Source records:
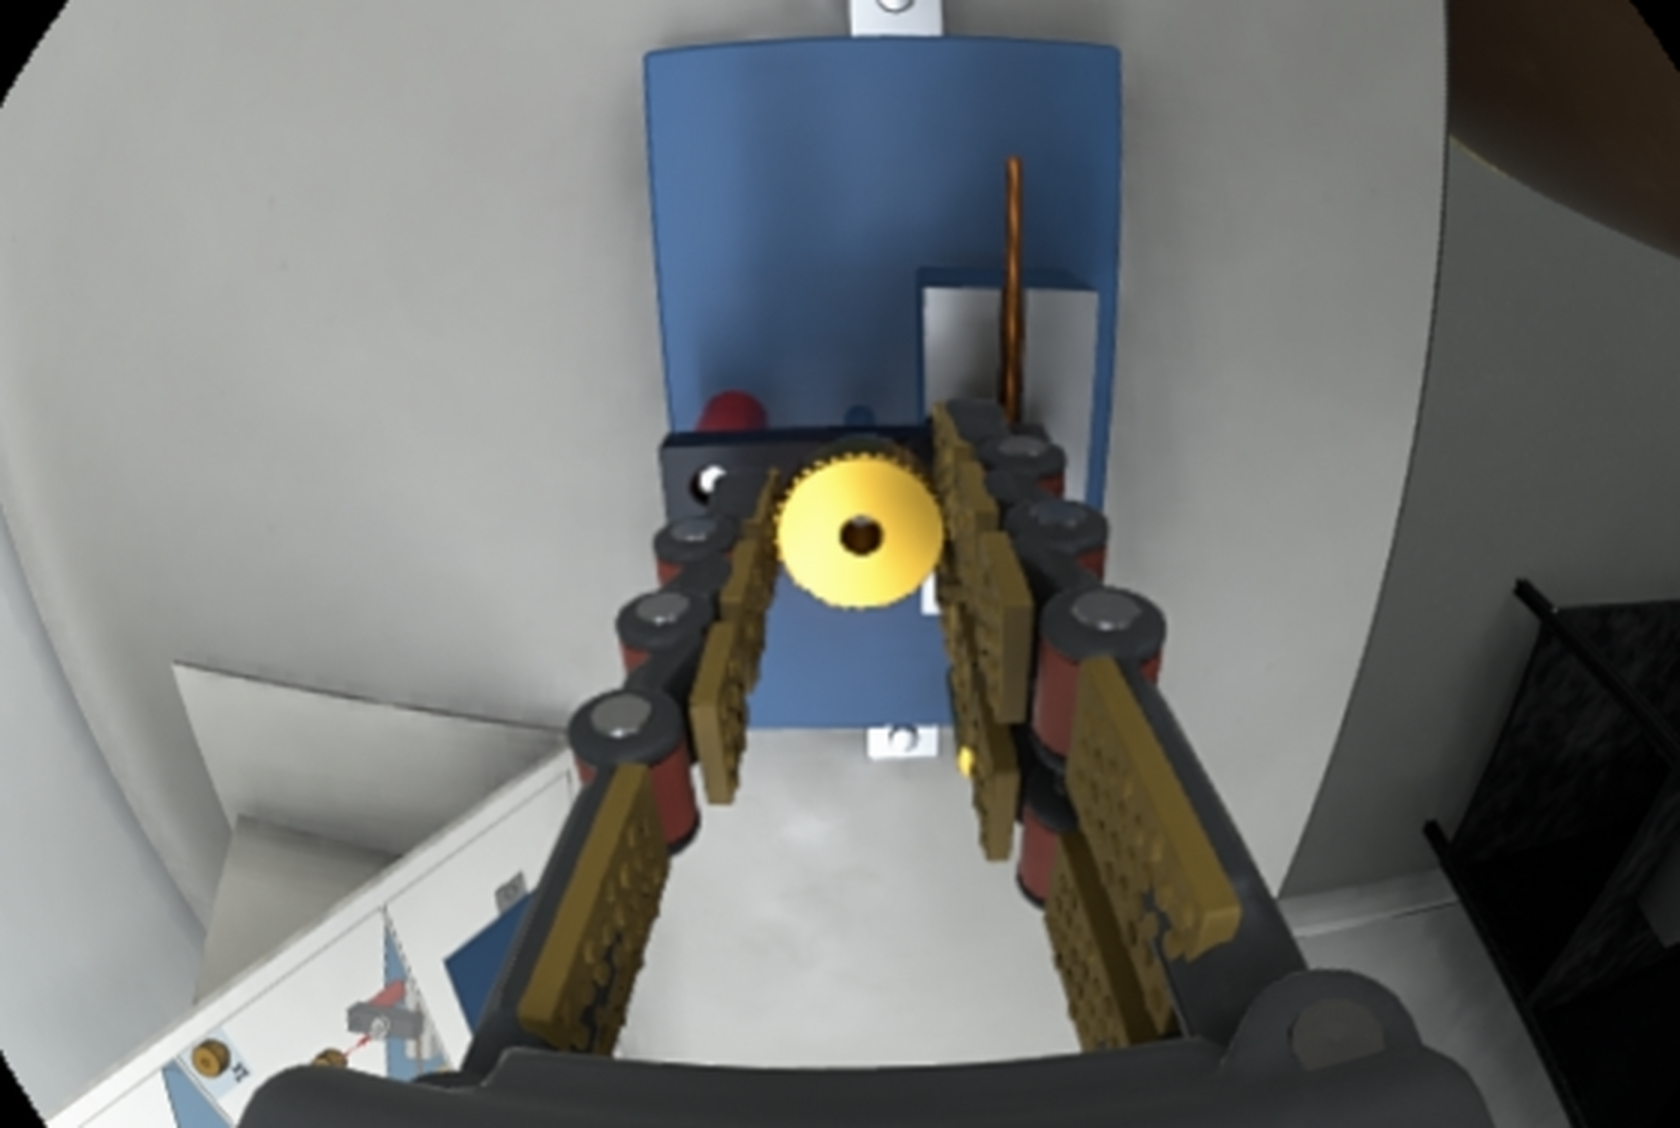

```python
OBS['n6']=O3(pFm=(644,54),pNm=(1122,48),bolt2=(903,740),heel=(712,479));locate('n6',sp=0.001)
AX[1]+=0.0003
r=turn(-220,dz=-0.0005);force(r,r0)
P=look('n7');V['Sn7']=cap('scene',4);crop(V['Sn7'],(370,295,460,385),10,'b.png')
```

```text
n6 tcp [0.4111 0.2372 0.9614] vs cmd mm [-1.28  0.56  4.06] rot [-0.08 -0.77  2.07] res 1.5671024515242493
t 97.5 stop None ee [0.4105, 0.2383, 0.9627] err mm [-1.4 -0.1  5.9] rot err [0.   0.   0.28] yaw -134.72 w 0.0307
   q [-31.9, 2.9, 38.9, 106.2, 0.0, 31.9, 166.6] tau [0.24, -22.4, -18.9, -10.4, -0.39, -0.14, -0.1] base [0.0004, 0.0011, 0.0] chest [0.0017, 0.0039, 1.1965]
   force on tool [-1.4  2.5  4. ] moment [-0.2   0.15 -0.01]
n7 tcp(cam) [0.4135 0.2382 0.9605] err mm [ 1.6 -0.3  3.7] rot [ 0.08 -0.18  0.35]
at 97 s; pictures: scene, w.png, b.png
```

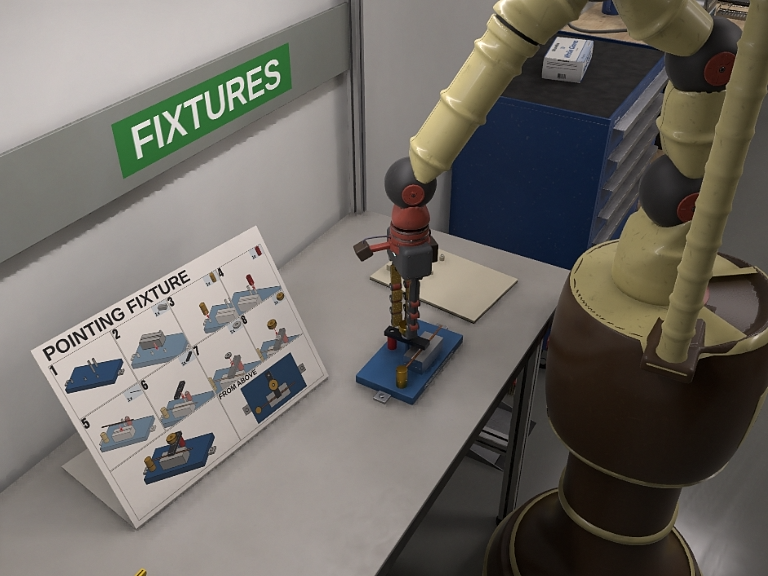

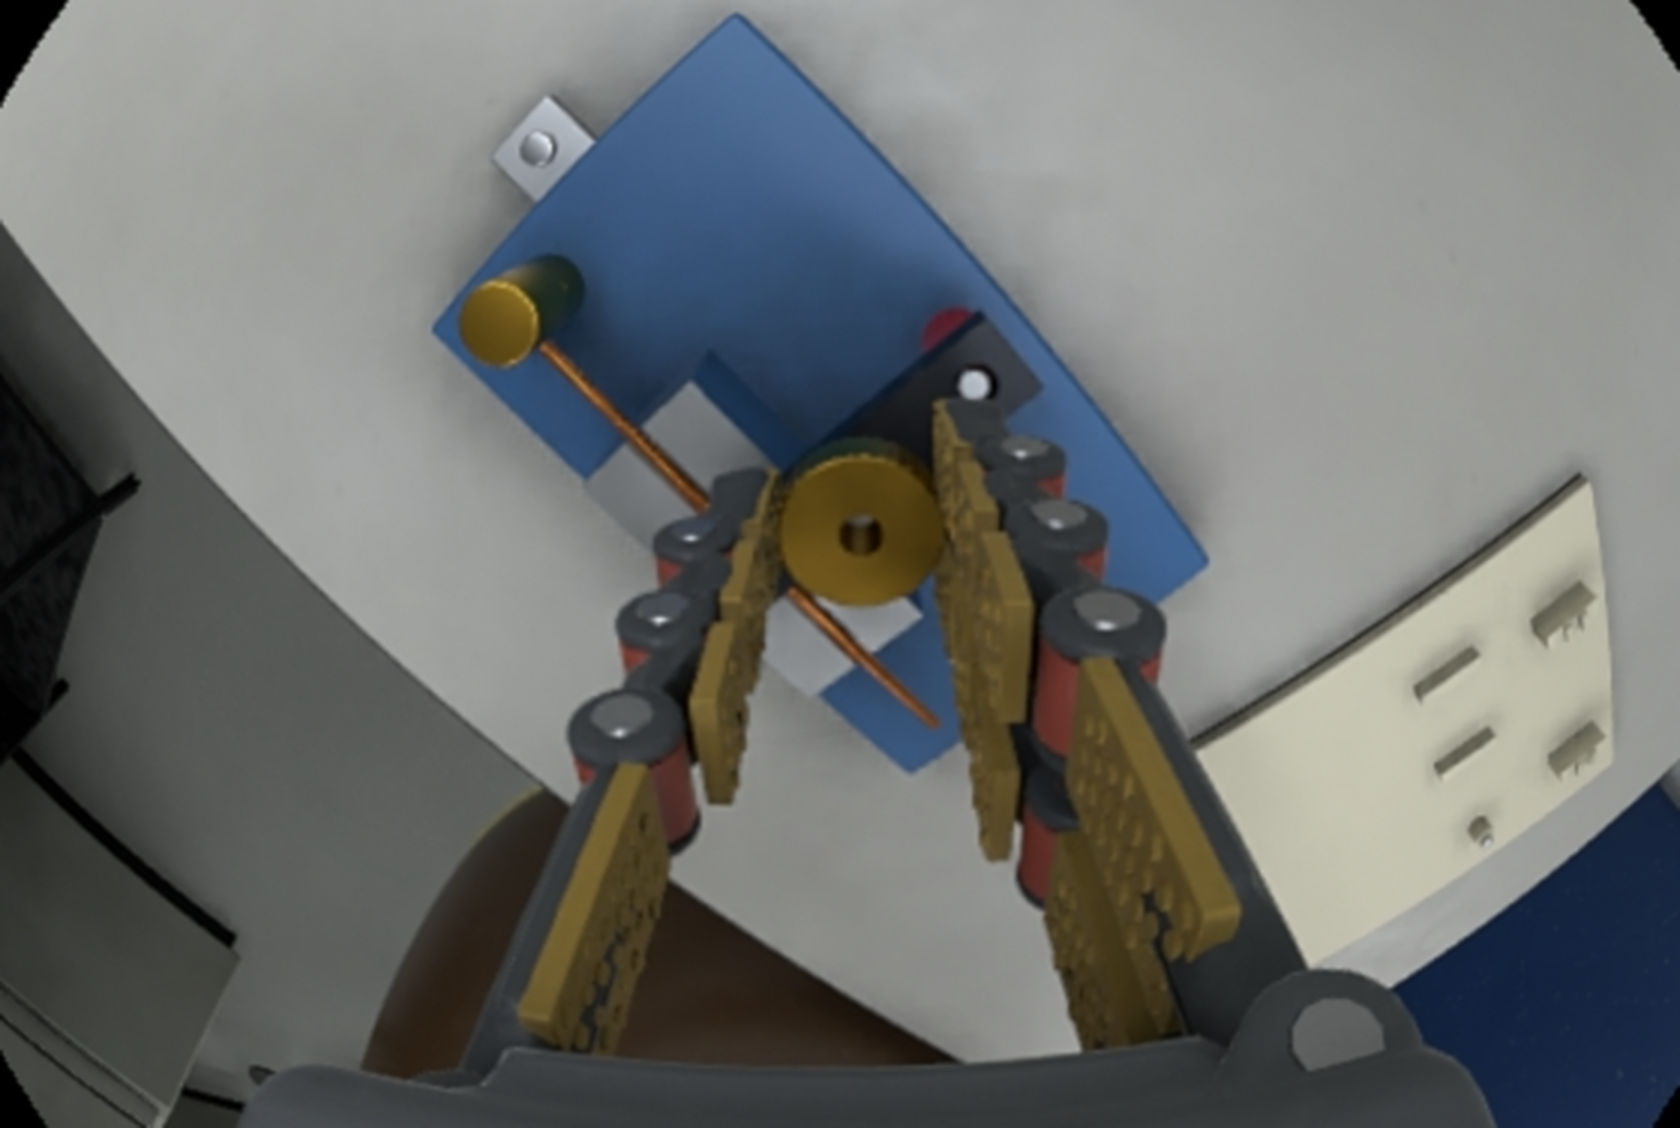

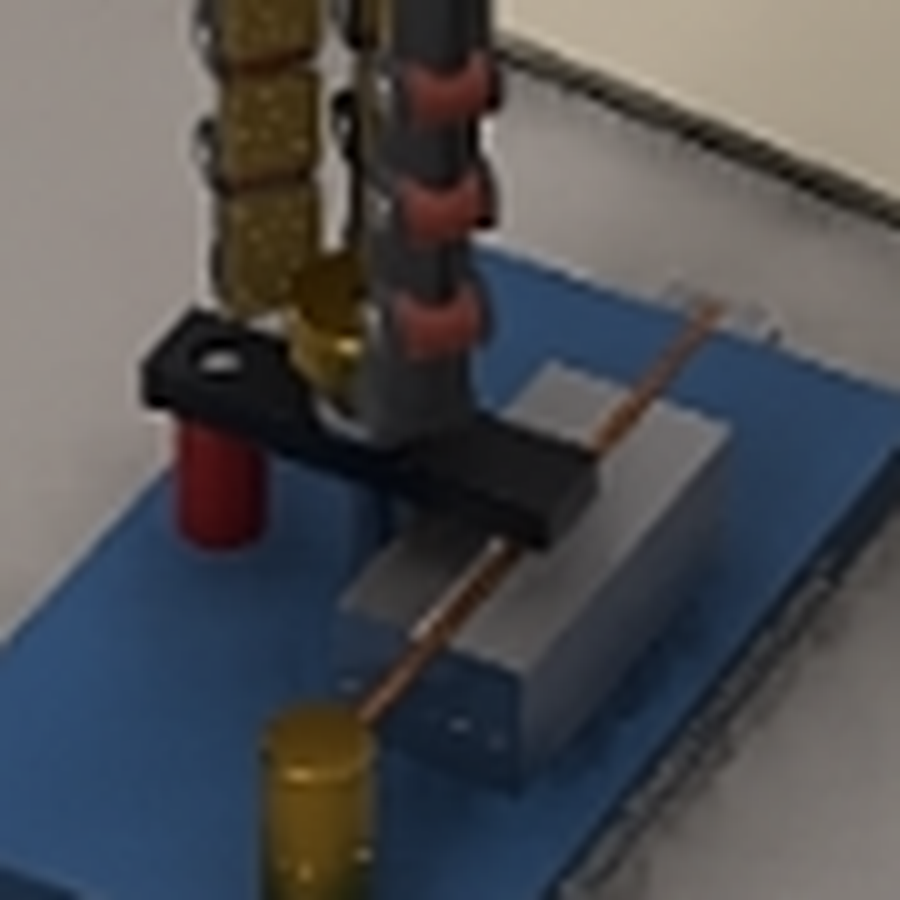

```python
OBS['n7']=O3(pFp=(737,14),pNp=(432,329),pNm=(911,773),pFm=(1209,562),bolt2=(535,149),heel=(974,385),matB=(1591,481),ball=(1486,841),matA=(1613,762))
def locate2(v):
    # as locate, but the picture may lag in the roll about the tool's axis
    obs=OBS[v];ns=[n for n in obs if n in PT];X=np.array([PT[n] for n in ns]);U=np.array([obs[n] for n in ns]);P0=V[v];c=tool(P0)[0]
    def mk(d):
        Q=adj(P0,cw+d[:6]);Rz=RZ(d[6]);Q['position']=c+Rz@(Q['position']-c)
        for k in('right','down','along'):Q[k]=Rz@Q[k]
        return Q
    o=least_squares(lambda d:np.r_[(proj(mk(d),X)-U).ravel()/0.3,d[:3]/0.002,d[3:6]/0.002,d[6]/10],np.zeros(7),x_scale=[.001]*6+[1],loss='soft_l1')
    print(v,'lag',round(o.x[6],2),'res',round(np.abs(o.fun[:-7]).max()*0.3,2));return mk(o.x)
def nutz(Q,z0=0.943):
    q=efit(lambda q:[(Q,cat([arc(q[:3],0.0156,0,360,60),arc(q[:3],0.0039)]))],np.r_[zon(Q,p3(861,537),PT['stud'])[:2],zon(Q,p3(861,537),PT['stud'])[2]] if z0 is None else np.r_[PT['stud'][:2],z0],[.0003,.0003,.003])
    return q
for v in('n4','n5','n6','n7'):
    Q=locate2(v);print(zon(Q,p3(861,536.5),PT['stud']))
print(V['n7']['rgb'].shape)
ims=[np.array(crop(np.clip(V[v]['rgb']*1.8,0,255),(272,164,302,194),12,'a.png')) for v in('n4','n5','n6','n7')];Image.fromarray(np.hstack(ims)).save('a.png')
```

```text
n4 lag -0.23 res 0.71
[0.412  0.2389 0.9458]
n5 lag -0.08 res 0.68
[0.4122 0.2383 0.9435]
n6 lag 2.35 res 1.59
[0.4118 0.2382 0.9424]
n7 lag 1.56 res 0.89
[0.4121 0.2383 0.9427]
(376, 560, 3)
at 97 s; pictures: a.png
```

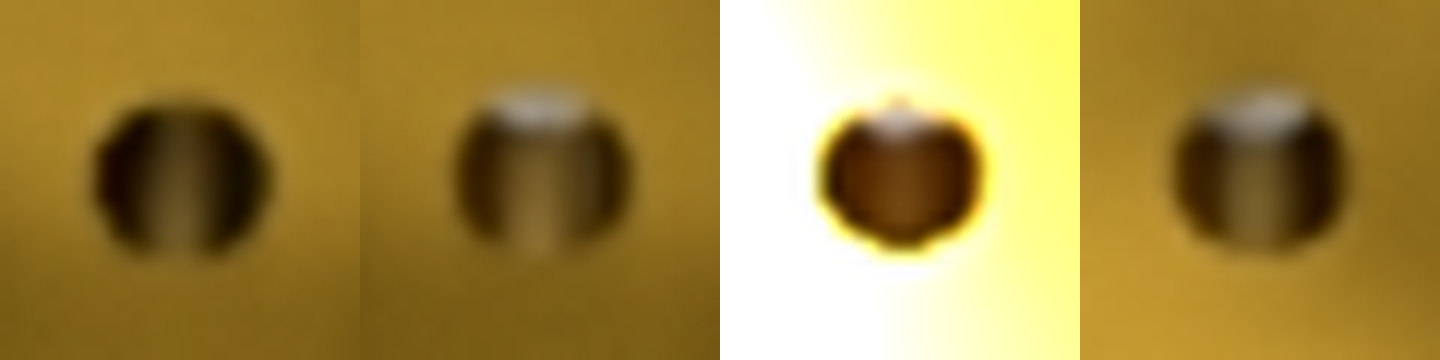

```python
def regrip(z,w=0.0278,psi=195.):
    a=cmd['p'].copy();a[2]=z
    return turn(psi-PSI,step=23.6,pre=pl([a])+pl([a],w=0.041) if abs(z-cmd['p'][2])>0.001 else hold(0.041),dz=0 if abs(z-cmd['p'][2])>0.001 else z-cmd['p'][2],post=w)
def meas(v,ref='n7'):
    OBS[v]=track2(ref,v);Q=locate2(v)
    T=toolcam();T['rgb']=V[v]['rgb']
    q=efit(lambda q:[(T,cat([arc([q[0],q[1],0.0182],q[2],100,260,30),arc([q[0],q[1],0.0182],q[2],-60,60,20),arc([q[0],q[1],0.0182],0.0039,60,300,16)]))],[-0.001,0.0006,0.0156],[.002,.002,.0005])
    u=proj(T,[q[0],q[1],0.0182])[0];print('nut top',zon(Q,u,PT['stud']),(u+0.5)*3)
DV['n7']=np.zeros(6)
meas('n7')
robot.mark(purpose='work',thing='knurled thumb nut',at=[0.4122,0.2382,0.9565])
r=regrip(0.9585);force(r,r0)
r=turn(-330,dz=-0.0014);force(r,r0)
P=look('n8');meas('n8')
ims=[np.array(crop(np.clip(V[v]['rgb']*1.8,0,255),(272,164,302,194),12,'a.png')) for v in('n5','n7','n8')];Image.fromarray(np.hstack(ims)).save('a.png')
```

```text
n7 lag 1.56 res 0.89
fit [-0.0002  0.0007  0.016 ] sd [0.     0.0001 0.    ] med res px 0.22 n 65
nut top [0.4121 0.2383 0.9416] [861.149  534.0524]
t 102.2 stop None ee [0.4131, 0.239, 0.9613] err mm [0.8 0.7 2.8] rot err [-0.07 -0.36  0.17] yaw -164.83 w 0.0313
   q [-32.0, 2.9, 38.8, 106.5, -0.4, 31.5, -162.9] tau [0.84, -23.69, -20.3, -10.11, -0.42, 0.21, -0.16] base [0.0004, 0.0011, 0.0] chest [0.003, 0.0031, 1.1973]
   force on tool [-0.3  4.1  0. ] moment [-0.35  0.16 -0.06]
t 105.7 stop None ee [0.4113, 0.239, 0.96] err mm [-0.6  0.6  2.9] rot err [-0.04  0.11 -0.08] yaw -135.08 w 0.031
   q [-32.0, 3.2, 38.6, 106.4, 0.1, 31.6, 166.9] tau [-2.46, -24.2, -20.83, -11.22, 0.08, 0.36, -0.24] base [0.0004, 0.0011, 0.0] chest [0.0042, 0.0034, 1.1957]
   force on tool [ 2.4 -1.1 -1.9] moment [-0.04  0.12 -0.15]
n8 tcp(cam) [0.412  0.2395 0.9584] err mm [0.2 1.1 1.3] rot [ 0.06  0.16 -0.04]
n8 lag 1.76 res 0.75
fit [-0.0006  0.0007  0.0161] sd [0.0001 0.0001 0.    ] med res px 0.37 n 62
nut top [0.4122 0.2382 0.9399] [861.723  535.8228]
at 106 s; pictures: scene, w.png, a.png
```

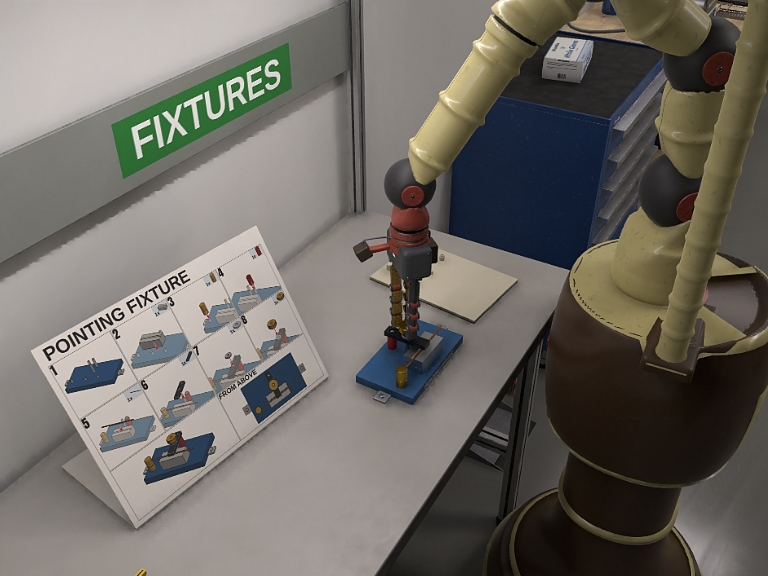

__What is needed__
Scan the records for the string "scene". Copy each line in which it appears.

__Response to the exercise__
P=look('n7');V['Sn7']=cap('scene',4);crop(V['Sn7'],(370,295,460,385),10,'b.png')
at 97 s; pictures: scene, w.png, b.png
at 106 s; pictures: scene, w.png, a.png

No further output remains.